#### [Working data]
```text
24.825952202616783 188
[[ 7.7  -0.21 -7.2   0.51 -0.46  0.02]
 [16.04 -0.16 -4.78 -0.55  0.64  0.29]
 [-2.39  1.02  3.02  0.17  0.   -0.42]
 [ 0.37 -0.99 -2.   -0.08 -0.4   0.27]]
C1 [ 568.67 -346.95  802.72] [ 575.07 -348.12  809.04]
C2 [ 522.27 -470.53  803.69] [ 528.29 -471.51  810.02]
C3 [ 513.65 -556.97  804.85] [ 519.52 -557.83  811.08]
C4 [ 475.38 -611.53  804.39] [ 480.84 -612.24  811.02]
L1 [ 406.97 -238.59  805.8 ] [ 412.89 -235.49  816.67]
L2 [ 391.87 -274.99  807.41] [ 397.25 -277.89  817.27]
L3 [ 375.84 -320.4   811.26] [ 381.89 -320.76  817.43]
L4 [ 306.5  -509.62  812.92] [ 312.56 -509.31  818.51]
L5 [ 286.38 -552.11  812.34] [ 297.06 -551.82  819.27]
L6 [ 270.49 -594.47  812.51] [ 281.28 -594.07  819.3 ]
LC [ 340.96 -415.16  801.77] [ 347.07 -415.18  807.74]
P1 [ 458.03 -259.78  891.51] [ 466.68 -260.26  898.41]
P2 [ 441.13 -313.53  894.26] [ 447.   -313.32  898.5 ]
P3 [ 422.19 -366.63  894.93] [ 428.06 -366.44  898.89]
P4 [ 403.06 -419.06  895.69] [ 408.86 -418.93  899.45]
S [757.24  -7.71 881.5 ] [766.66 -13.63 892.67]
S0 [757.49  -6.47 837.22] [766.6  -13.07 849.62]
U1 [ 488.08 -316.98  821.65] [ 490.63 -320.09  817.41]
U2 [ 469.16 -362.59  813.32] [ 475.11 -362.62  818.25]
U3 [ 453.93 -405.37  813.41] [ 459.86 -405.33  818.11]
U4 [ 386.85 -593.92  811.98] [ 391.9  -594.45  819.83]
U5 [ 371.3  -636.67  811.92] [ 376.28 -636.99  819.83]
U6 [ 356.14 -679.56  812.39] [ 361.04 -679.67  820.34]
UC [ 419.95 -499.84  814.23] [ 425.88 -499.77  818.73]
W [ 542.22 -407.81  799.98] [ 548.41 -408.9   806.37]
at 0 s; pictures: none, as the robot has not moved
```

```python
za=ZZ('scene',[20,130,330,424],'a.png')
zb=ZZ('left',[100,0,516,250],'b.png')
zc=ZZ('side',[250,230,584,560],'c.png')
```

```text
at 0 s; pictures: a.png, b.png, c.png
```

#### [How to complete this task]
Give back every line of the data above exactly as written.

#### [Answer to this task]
```text
24.825952202616783 188
[[ 7.7  -0.21 -7.2   0.51 -0.46  0.02]
 [16.04 -0.16 -4.78 -0.55  0.64  0.29]
 [-2.39  1.02  3.02  0.17  0.   -0.42]
 [ 0.37 -0.99 -2.   -0.08 -0.4   0.27]]
C1 [ 568.67 -346.95  802.72] [ 575.07 -348.12  809.04]
C2 [ 522.27 -470.53  803.69] [ 528.29 -471.51  810.02]
C3 [ 513.65 -556.97  804.85] [ 519.52 -557.83  811.08]
C4 [ 475.38 -611.53  804.39] [ 480.84 -612.24  811.02]
L1 [ 406.97 -238.59  805.8 ] [ 412.89 -235.49  816.67]
L2 [ 391.87 -274.99  807.41] [ 397.25 -277.89  817.27]
L3 [ 375.84 -320.4   811.26] [ 381.89 -320.76  817.43]
L4 [ 306.5  -509.62  812.92] [ 312.56 -509.31  818.51]
L5 [ 286.38 -552.11  812.34] [ 297.06 -551.82  819.27]
L6 [ 270.49 -594.47  812.51] [ 281.28 -594.07  819.3 ]
LC [ 340.96 -415.16  801.77] [ 347.07 -415.18  807.74]
P1 [ 458.03 -259.78  891.51] [ 466.68 -260.26  898.41]
P2 [ 441.13 -313.53  894.26] [ 447.   -313.32  898.5 ]
P3 [ 422.19 -366.63  894.93] [ 428.06 -366.44  898.89]
P4 [ 403.06 -419.06  895.69] [ 408.86 -418.93  899.45]
S [757.24  -7.71 881.5 ] [766.66 -13.63 892.67]
S0 [757.49  -6.47 837.22] [766.6  -13.07 849.62]
U1 [ 488.08 -316.98  821.65] [ 490.63 -320.09  817.41]
U2 [ 469.16 -362.59  813.32] [ 475.11 -362.62  818.25]
U3 [ 453.93 -405.37  813.41] [ 459.86 -405.33  818.11]
U4 [ 386.85 -593.92  811.98] [ 391.9  -594.45  819.83]
U5 [ 371.3  -636.67  811.92] [ 376.28 -636.99  819.83]
U6 [ 356.14 -679.56  812.39] [ 361.04 -679.67  820.34]
UC [ 419.95 -499.84  814.23] [ 425.88 -499.77  818.73]
W [ 542.22 -407.81  799.98] [ 548.41 -408.9   806.37]
at 0 s; pictures: none, as the robot has not moved
```

```python
za=ZZ('scene',[20,130,330,424],'a.png')
zb=ZZ('left',[100,0,516,250],'b.png')
zc=ZZ('side',[250,230,584,560],'c.png')
```

```text
at 0 s; pictures: a.png, b.png, c.png
```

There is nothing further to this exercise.